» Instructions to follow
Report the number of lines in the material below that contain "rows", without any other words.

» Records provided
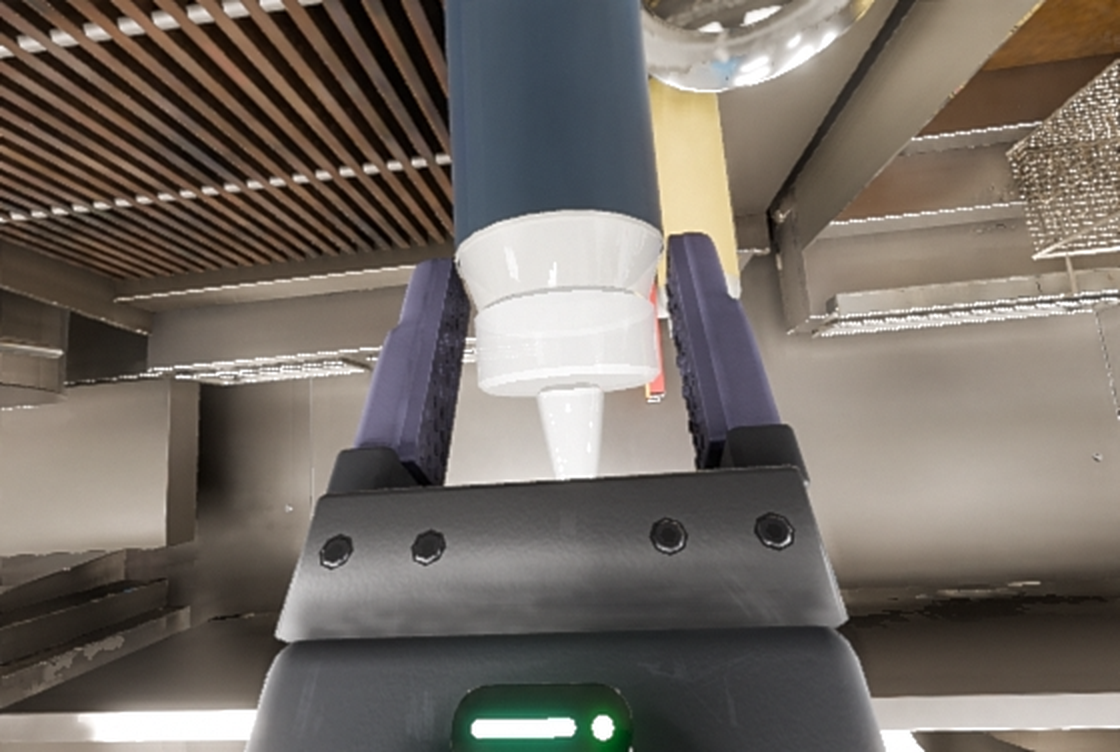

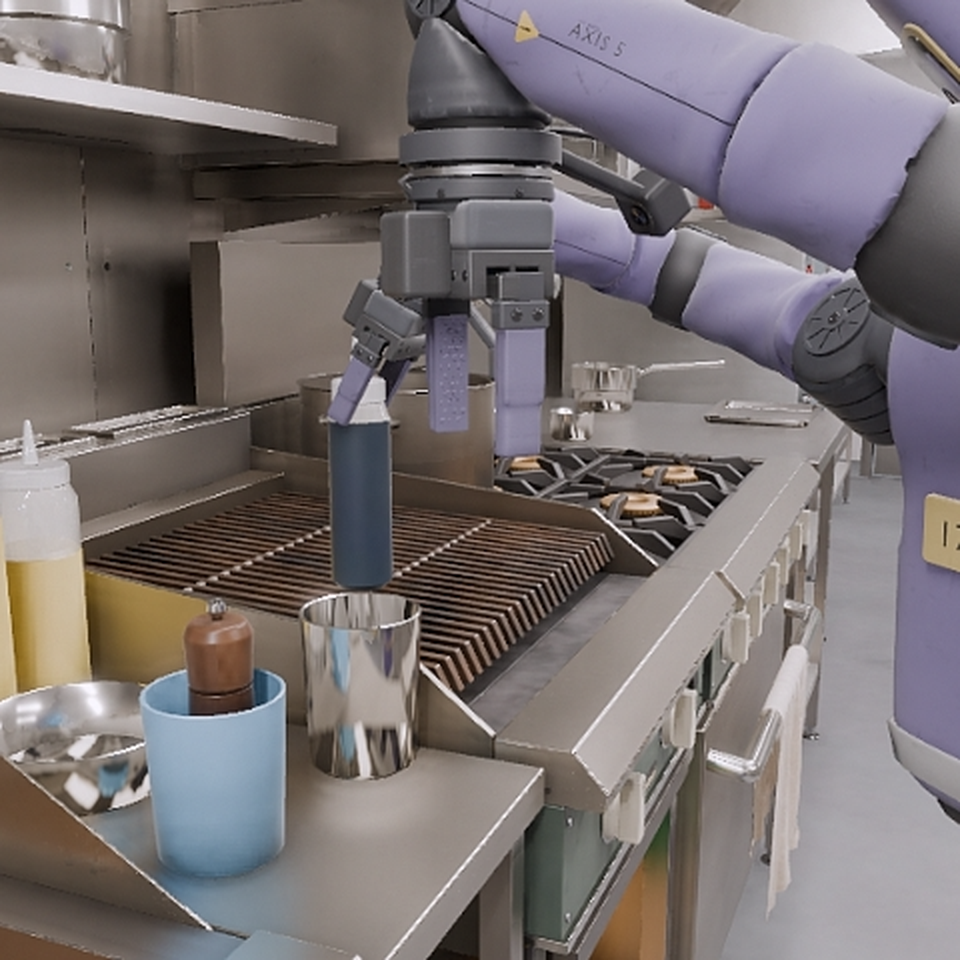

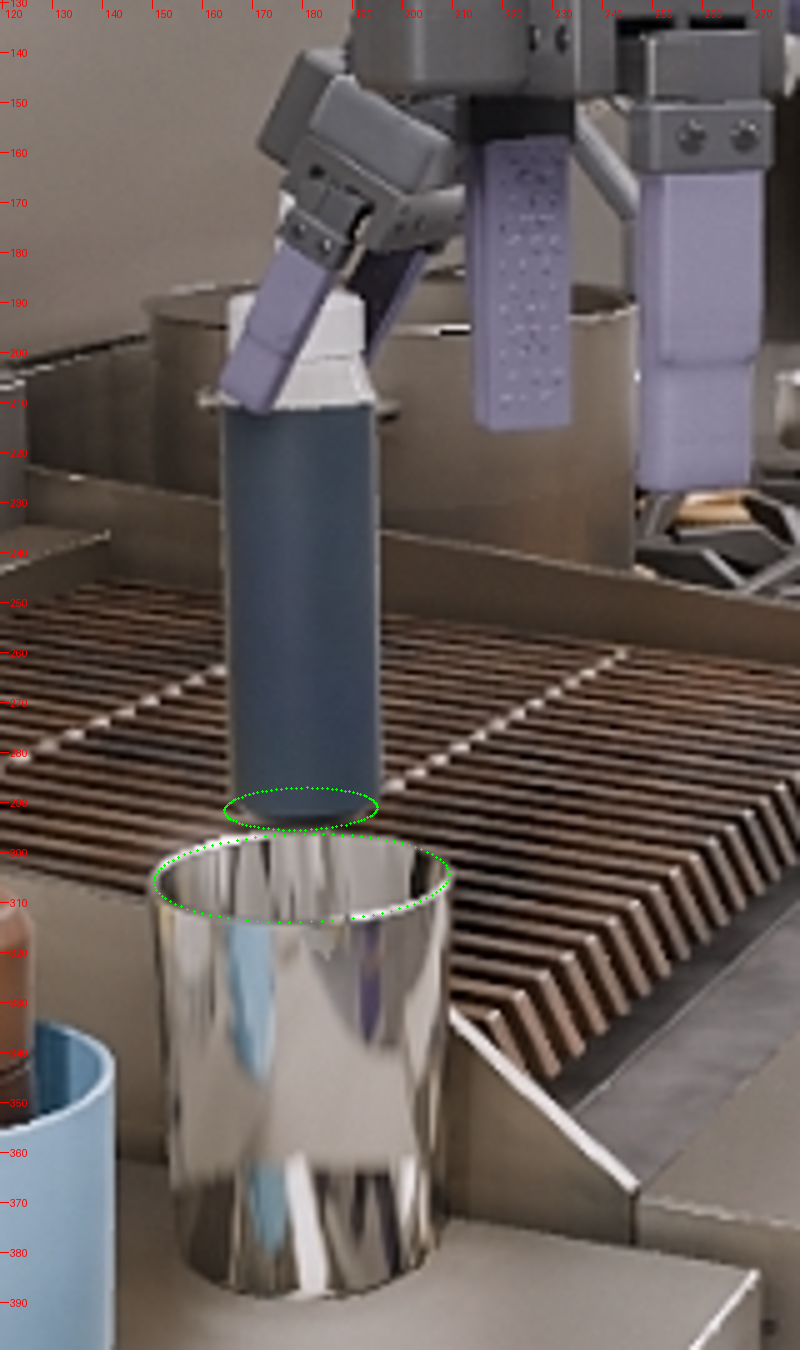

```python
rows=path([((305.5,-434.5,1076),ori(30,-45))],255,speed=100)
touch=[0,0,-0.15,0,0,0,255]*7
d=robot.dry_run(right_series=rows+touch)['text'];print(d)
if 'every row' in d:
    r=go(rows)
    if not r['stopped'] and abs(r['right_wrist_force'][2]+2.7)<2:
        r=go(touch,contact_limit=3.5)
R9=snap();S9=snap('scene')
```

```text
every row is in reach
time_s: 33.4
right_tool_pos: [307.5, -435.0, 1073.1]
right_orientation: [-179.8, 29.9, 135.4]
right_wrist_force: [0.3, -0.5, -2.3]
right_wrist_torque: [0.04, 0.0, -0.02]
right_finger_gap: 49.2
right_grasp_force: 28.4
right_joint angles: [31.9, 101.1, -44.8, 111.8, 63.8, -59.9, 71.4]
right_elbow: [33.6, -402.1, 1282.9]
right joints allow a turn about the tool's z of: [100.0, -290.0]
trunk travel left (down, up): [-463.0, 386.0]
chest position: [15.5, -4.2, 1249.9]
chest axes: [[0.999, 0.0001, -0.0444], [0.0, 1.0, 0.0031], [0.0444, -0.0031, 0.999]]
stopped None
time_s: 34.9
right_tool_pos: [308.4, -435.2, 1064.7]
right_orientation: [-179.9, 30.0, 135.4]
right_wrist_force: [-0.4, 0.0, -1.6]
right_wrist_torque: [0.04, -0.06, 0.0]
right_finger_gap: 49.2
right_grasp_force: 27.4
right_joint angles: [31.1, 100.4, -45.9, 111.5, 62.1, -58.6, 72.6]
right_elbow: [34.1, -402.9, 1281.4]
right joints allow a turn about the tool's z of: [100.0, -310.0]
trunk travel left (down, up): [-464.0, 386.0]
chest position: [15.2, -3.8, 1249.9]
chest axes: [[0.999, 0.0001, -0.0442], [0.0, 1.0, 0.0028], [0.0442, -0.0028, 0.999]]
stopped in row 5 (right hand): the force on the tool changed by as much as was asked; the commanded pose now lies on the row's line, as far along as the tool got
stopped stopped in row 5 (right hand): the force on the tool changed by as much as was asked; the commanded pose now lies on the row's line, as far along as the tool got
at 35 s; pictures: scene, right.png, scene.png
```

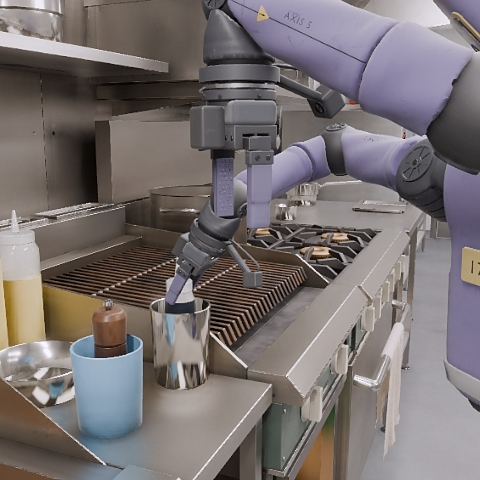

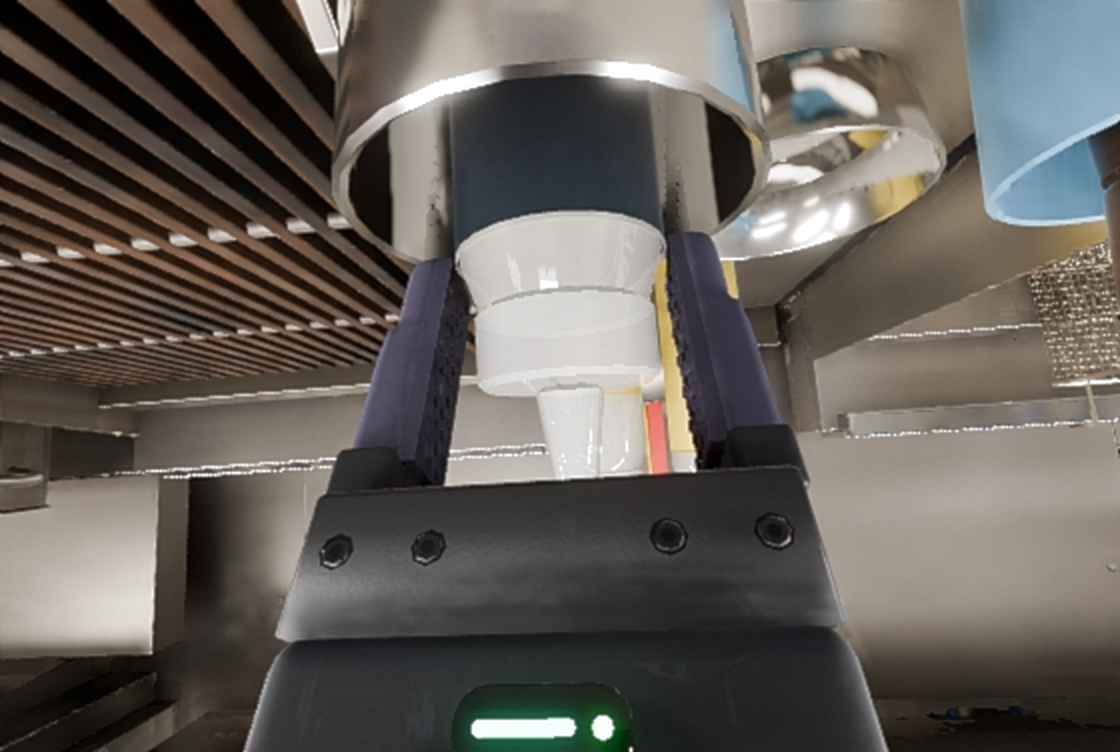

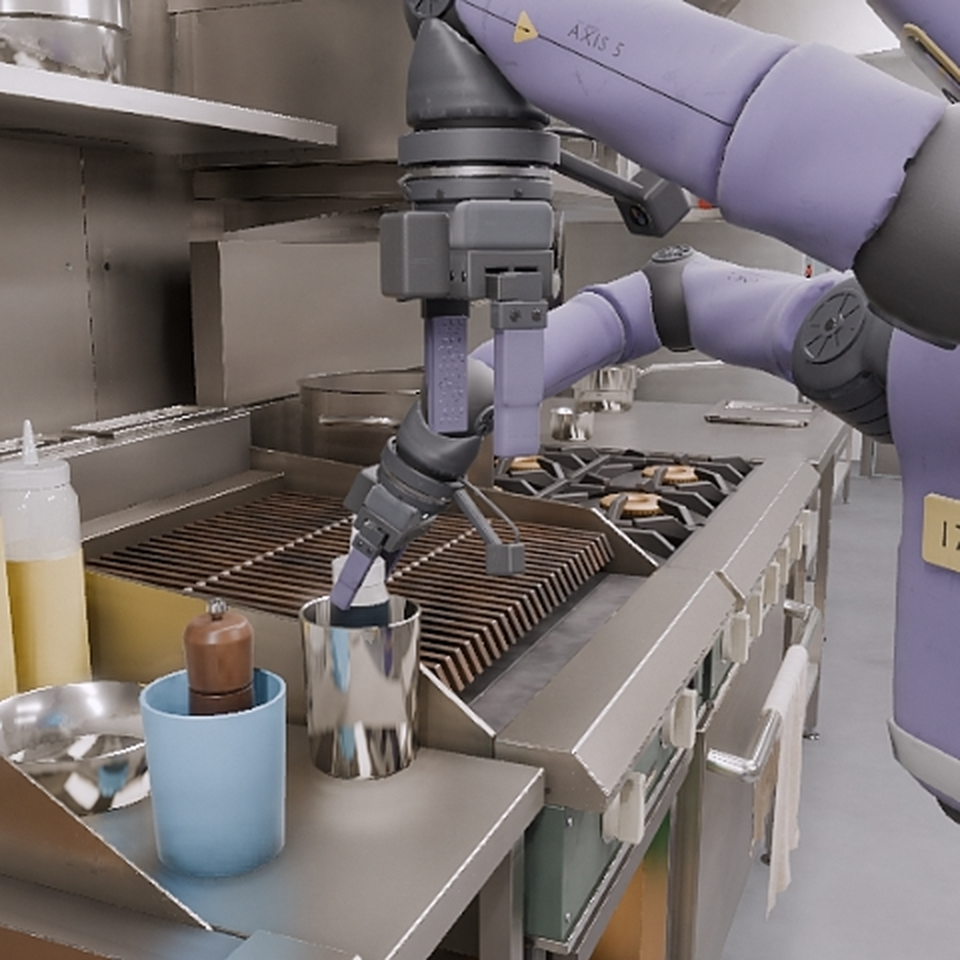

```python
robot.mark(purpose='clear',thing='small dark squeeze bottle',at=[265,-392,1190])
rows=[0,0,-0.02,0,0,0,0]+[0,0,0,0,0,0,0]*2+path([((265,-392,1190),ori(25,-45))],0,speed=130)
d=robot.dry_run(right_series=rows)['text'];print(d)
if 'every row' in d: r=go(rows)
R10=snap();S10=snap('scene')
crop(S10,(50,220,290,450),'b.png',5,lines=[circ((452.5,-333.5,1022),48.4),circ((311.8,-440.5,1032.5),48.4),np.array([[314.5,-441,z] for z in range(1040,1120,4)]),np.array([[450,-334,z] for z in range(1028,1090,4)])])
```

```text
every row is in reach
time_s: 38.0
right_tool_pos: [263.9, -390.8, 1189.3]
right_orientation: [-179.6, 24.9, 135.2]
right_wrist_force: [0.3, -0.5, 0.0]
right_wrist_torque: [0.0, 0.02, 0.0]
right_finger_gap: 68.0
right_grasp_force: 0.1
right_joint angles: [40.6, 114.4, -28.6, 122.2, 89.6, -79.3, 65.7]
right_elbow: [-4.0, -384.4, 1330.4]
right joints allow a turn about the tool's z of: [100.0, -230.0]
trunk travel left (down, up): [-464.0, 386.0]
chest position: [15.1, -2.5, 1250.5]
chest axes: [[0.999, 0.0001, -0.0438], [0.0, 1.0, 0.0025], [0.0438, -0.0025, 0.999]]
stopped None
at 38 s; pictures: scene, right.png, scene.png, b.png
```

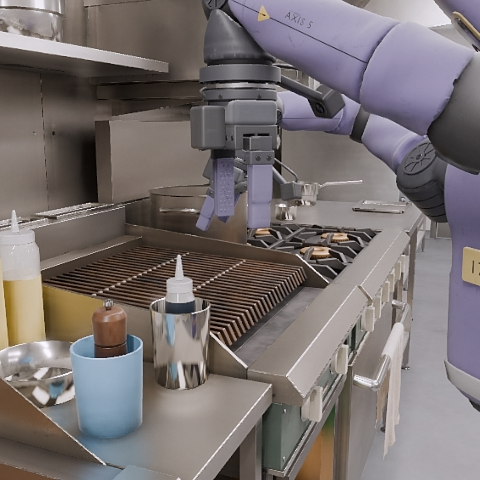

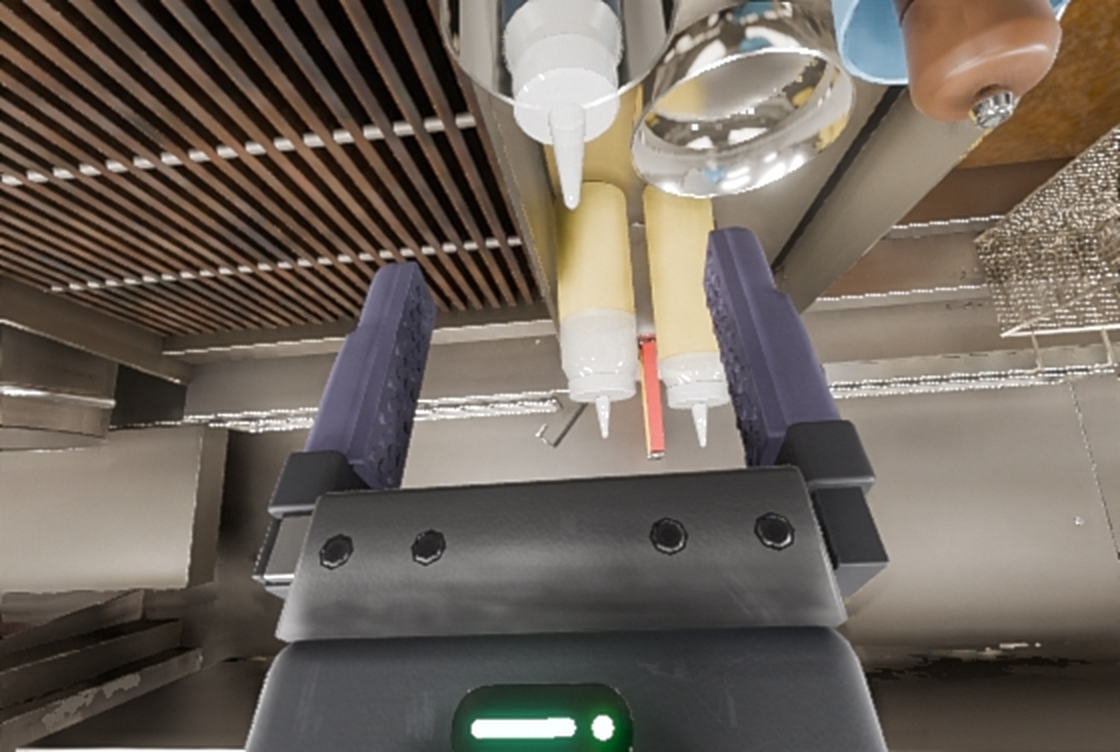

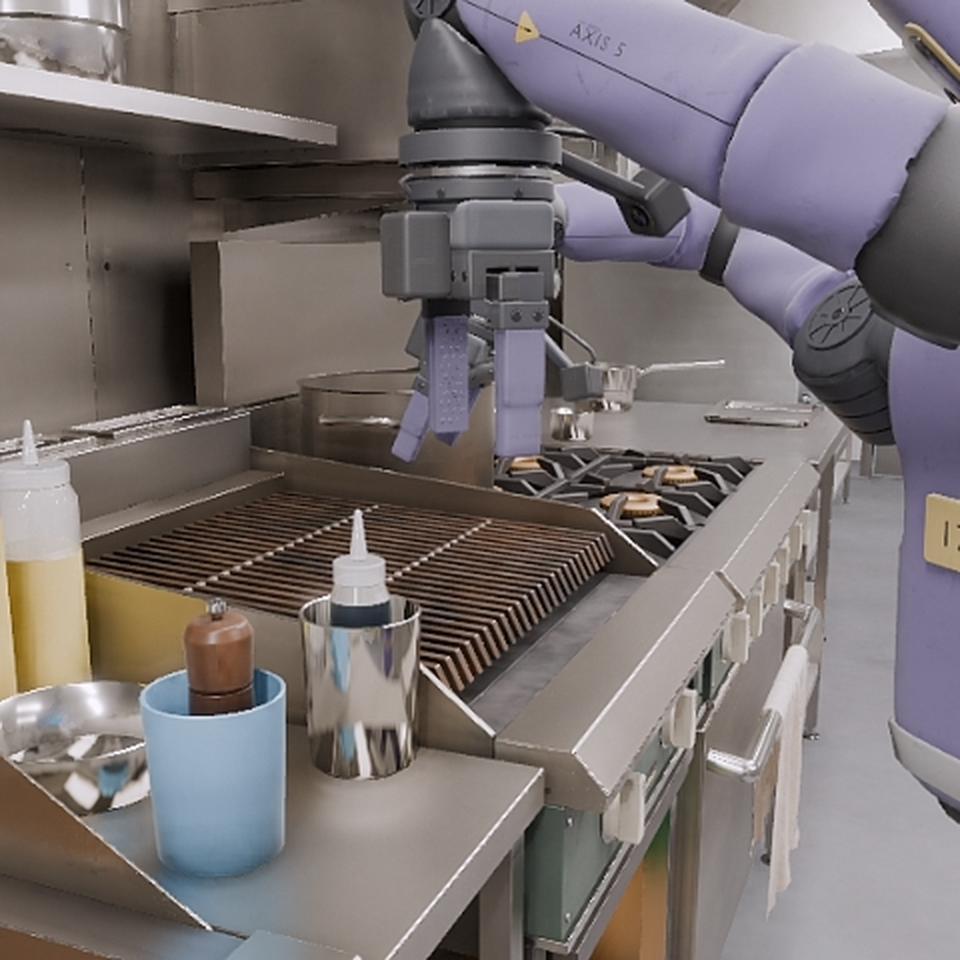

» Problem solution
6